Hydromorphone and oxycodone are synthetic opioids that have been used for many years in North America and more recently in Europe. They are available in both immediate and modified release preparations. Some patients appear to tolerate hydromorphone or oxycodone better than morphine but there is no evidence to suggest which patients achieve the best effect with either of these drugs.

Fentanyl is available as a transdermal formulation for long-term use. The patch is designed to release the drug continuously over 3 days. When starting the drug, alternative analgesic therapy should be continued for at least the first 12 h until therapeutic levels are achieved, and an immediate acting opioid should be available for breakthrough pain. Patches are replaced every 72 h.

The relative potencies of the commonly used opioids are summarised in Table 33.1.

Table 33.1 Relative potencies of opioid drugs

Drug Potency (morphine = 1)
Codeine 0.1
Dihydrocodeine 0.1
Tramadol 0.2
Pethidine 0.1
Morphine 1
Diamorphine 2.5
Hydromorphone 7
Methadone 2–10 (with repeat dosing)
Fentanyl (transdermal) 150

Agonist-antagonist and partial agonists

Most of the drugs in this category are either competitive antagonists at the μ opioid receptor, where they can bind to the site but exert no action, or they exert only limited actions; that is, they are partial agonists.

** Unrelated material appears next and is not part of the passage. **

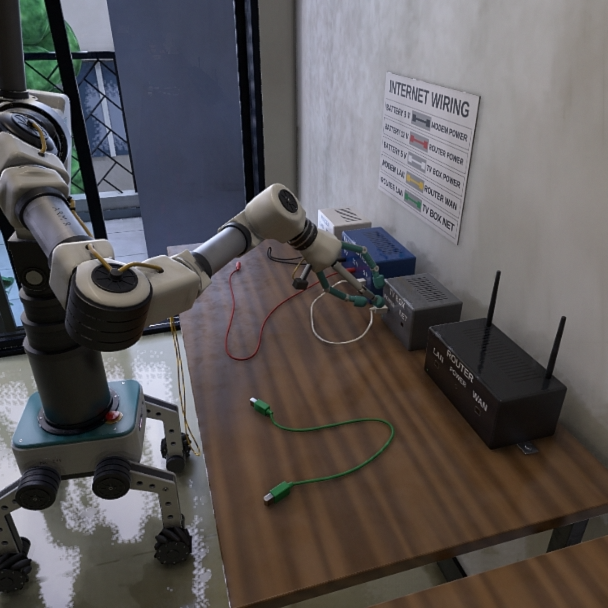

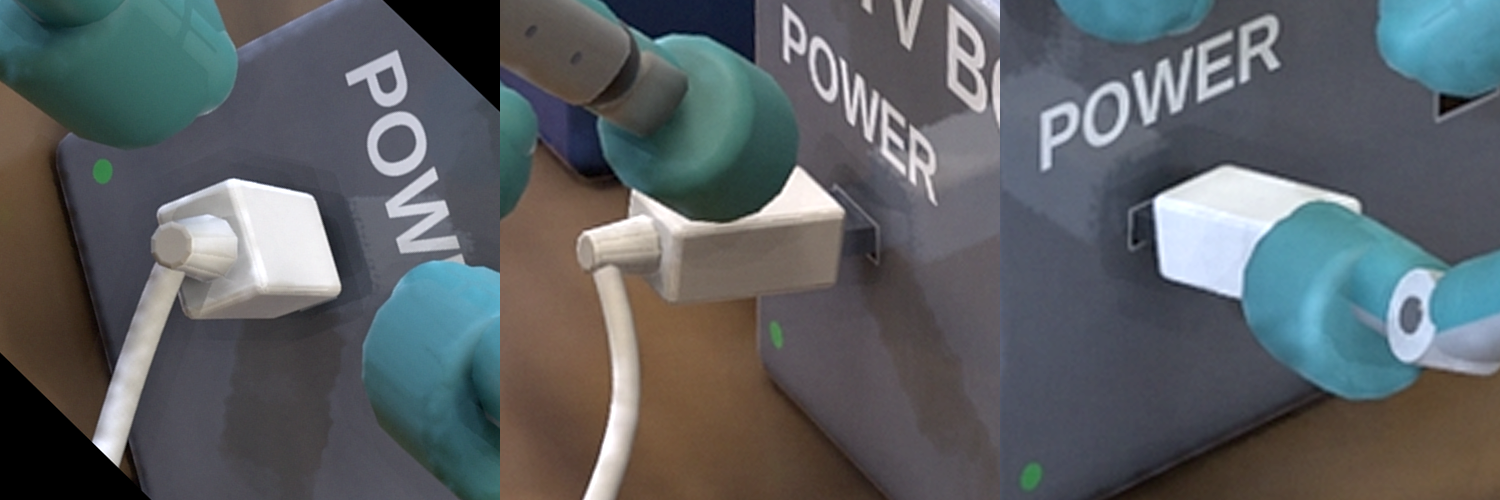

Those that are antagonists at the μ opioid receptor can provoke a withdrawal syndrome in patients receiving concomitant opioid agonists such as morphine. These properties make it difficult to use these agents in the control of persistent pain, and the process of conversion from one group of drugs to another can be complex.

Adverse effects of opioids

The adverse effects of opioids are nearly all dose related, and tolerance develops to the majority with long-term use.

Tolerance, dependence and addition

Persistent treatment with opioids often causes tolerance to the analgesic effect, although the mechanism remains unclear (Holden et al., 2005). When this occurs the dosage should be increased or, alternatively, another opioid can be substituted, since cross-tolerance is not usually complete. Addiction is very rare when opioids are prescribed for pain relief.

Epidural analgesia

Epidural injections and infusions may be effective in relieving pain arising from both malignant causes and non-cancer diseases and are very effective in postoperative and labour pain. Various combinations of local anaesthetics, opioids or steroids can be administered into the epidural space near to the spinal level of the pain.